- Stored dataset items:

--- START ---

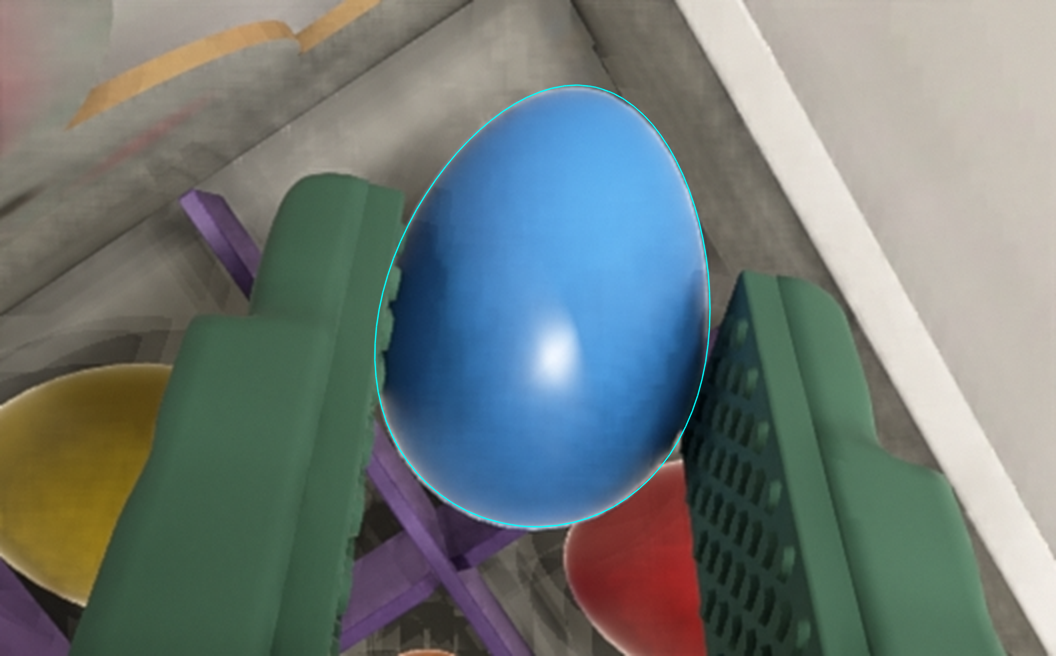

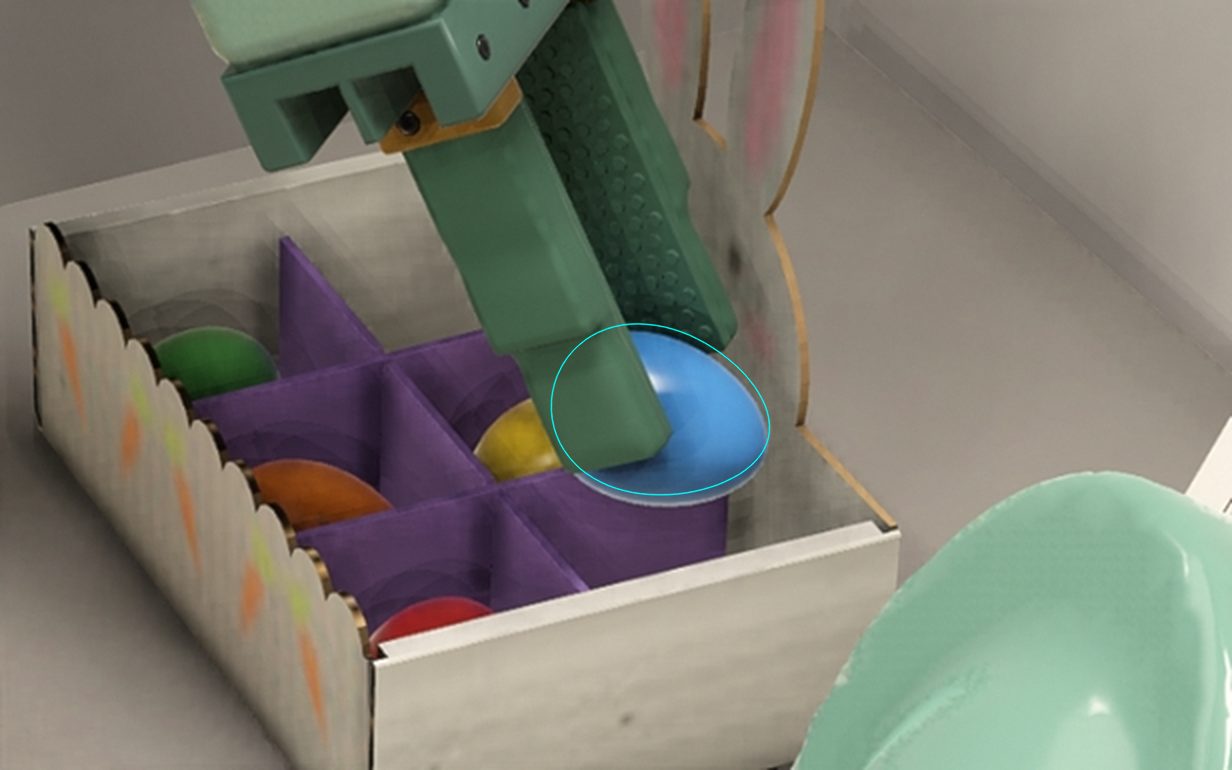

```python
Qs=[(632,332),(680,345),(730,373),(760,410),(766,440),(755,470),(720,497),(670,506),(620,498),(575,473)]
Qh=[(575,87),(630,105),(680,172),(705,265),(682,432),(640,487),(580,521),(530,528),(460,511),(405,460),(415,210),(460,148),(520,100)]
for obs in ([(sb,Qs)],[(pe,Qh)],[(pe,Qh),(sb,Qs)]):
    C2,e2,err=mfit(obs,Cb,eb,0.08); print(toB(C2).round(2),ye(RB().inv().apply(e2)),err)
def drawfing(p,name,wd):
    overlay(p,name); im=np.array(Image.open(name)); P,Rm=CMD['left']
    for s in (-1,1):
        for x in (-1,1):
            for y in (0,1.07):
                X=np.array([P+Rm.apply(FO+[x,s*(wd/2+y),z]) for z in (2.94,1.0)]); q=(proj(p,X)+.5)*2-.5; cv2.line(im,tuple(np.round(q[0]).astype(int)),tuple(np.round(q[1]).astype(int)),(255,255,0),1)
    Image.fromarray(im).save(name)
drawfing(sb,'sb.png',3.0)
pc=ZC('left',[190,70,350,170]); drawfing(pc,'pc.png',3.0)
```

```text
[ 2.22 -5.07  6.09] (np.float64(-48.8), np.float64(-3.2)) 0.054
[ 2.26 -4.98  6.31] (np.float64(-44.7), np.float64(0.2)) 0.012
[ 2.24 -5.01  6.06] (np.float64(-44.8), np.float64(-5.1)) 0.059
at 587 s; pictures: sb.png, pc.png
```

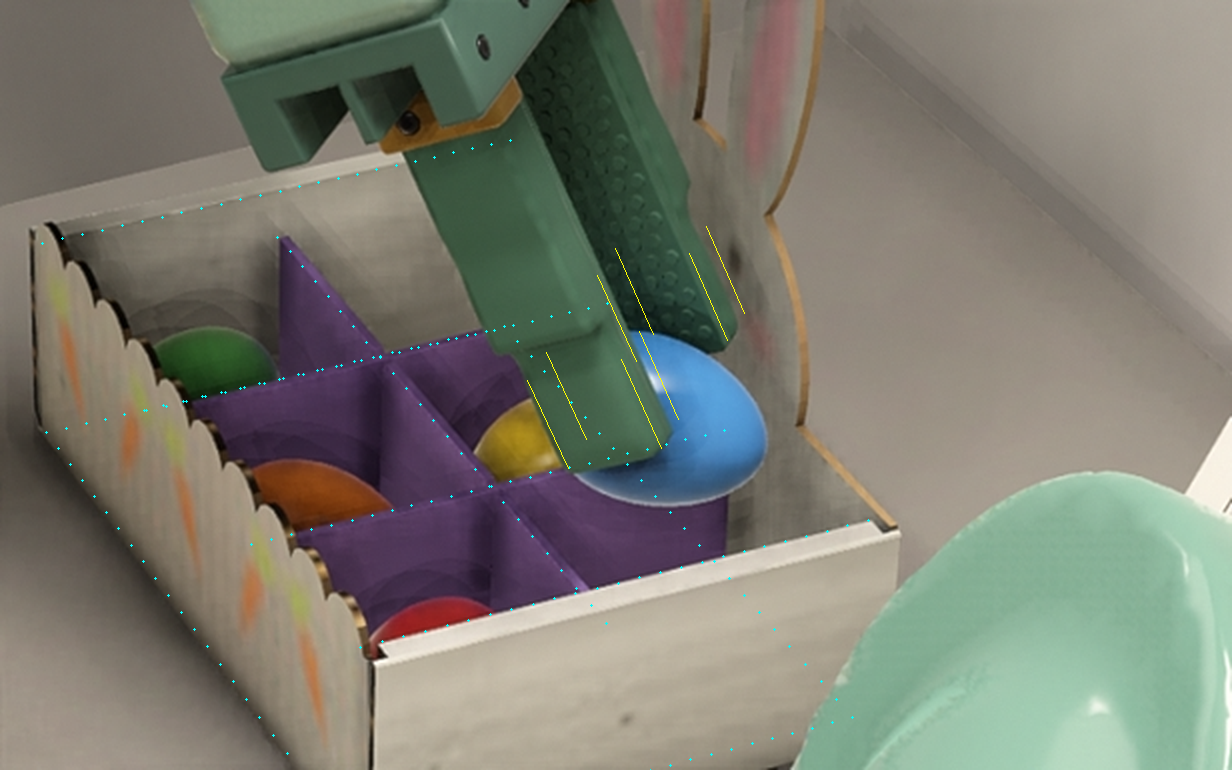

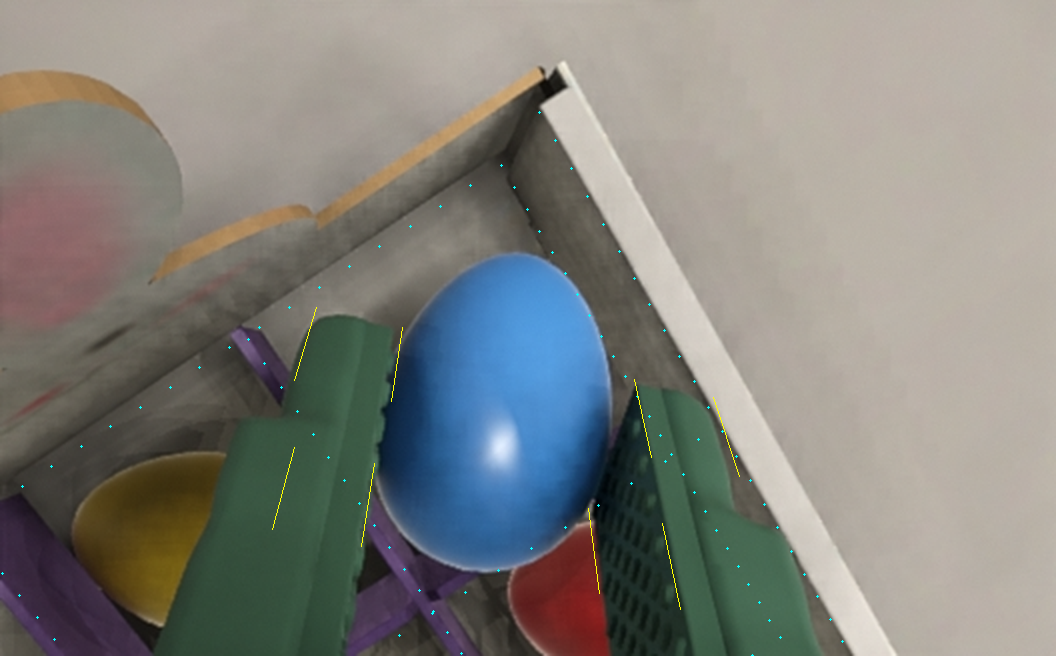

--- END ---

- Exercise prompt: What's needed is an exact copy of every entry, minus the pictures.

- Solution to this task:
```python
Qs=[(632,332),(680,345),(730,373),(760,410),(766,440),(755,470),(720,497),(670,506),(620,498),(575,473)]
Qh=[(575,87),(630,105),(680,172),(705,265),(682,432),(640,487),(580,521),(530,528),(460,511),(405,460),(415,210),(460,148),(520,100)]
for obs in ([(sb,Qs)],[(pe,Qh)],[(pe,Qh),(sb,Qs)]):
    C2,e2,err=mfit(obs,Cb,eb,0.08); print(toB(C2).round(2),ye(RB().inv().apply(e2)),err)
def drawfing(p,name,wd):
    overlay(p,name); im=np.array(Image.open(name)); P,Rm=CMD['left']
    for s in (-1,1):
        for x in (-1,1):
            for y in (0,1.07):
                X=np.array([P+Rm.apply(FO+[x,s*(wd/2+y),z]) for z in (2.94,1.0)]); q=(proj(p,X)+.5)*2-.5; cv2.line(im,tuple(np.round(q[0]).astype(int)),tuple(np.round(q[1]).astype(int)),(255,255,0),1)
    Image.fromarray(im).save(name)
drawfing(sb,'sb.png',3.0)
pc=ZC('left',[190,70,350,170]); drawfing(pc,'pc.png',3.0)
```

```text
[ 2.22 -5.07  6.09] (np.float64(-48.8), np.float64(-3.2)) 0.054
[ 2.26 -4.98  6.31] (np.float64(-44.7), np.float64(0.2)) 0.012
[ 2.24 -5.01  6.06] (np.float64(-44.8), np.float64(-5.1)) 0.059
at 587 s; pictures: sb.png, pc.png
```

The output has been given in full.